Alberto Mazzacchera, the vice mayor of Cagli calls the Via Flaminia the "best and fastest road to come to the North." In his role as vice mayor, Mazzacchera must have a deep understanding of the town's history and culture. Mazzacchera is an established historian, with many books and essays on his list of accomplishments.
Other than the roads of the Via Flaminia, bridges were needed to cross rivers and valleys. Crossing the area known as Cagli today would have been very difficult without these famous Roman structures. Tunnels were also cut into the rock to make the road come through where the Romans found dead ends, such as mountains.
The road between the two regions of Marche and Umbria is the "most unique part of the road that still exists, the most incredible historical findings in terms of engineering," Mazzacchera claims. Also lying along the Via Flaminia, a Roman tunnel is still in use in the nearby town of Furlo. As a result of recent archeological discoveries, another neighboring town, Smirra has found additional Roman bridges.
The area known as Cagli today was originally called "Cale" by the Romans. Two Roman bridges built as a part of the Via Flaminia bordered a valley where the town would eventually be built. For defense, the Romans built the city between the two rivers rather than in the hills.
Ponte Mallio, the Roman bridge on the east edge of town, is uniquely important. It is the last piece of the Roman architecture still standing, as it was originally one of the first built. Mazzacchera beams proudly, "As you can tell, this is an important region for the Romans, which took an incredible amount of time and engineering to build."
The Romans did not use Cale for more than an army stop along the road until 295 B.C., when it began to be inhabited. The Byzantines conquered the area in the 5th century bringing even more residents to the small settlement. The importance of the area grew immensely as the Byzantines helped make it part of a pentapolis - a group of five towns that formed an alliance for defense purposes. The five towns that Mazzacchera calls the "pentapolis on the crest of the Apennine mountains" included Cagli, Jesi, Fossombrone, Urbino, and Gubbio.

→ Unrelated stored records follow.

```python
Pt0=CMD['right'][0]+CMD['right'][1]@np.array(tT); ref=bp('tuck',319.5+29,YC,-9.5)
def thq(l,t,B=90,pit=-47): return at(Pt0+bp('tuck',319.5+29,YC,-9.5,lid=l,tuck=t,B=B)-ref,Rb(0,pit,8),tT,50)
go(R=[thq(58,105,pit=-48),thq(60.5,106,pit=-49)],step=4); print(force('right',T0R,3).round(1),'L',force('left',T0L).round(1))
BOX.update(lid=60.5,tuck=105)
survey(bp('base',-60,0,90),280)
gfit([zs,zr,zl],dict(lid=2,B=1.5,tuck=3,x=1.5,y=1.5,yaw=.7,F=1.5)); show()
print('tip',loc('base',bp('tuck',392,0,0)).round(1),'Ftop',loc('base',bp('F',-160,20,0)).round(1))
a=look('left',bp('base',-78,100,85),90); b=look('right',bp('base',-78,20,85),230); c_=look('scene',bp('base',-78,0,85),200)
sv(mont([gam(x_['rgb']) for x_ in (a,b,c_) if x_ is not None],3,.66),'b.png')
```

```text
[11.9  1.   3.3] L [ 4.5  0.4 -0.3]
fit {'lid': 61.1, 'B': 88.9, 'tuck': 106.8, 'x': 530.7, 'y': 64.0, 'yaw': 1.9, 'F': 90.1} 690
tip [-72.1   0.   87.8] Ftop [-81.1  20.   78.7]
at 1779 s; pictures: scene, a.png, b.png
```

Even after the Romans left in the Middle Ages, the Via Flaminia has remained important for centuries. The current day Piazza Matteotti in the center of town was constructed on top of a Medieval cemetery. Because it was the largest open flat space, archeologists believe, the Romans used it as a forum during their occupation of Cagli. Knowing that buildings were erected on top of ruins during the Middle Ages, historians hypothesize that Roman ruins are buried deep underneath the cobblestone streets. However, excavations would be extremely expensive and risky without knowing exactly what is underneath.
The Renaissance valued the Via Flaminia as well. Mazzacchera called the road a "cultural connection" encouraging many different people from varying trades and regions to connect. Everyone from, artists, poets, writers, and pilgrims utilized the gift the Romans left. The road increased commerce so much that the average income of someone living on the road was ten times greater than the European average.
Mazzacchera used springtime as a powerful metaphor to describe the importance of the Via Flaminia through the Renaissance. The road connected people and allowed art and innovation to spread. The presence of the road allowed the Renaissance to blossom, "along this road, incredible seeds flourished."
The Cagliese are proud of living in a town with so much history.
"Talk about history," Mazzacchera says motioning up to the domed brick ceiling in his kitchen. "This used to be a place they kept the horses, and on the other side, where they kept the carriage, is now where I keep my car."
Mazzacchera also feels "an honor and a duty to maintain such a legacy," which is why there are efforts among local, provincial, and federal governments to conserve historical artifacts and buildings. However, governmental funding for preservation is considered a privilege, given only if a city has shown "respect and care" in the maintenance of cultural artifacts.
Driving along the main highway in and out of town, it is not obvious to the naked eye how much history lies underneath. The Via Flaminia is still used today, as a major road linking Rome with the Adriatic coast. It is amazing to think that a road built thousands of years ago still exists for us to use today.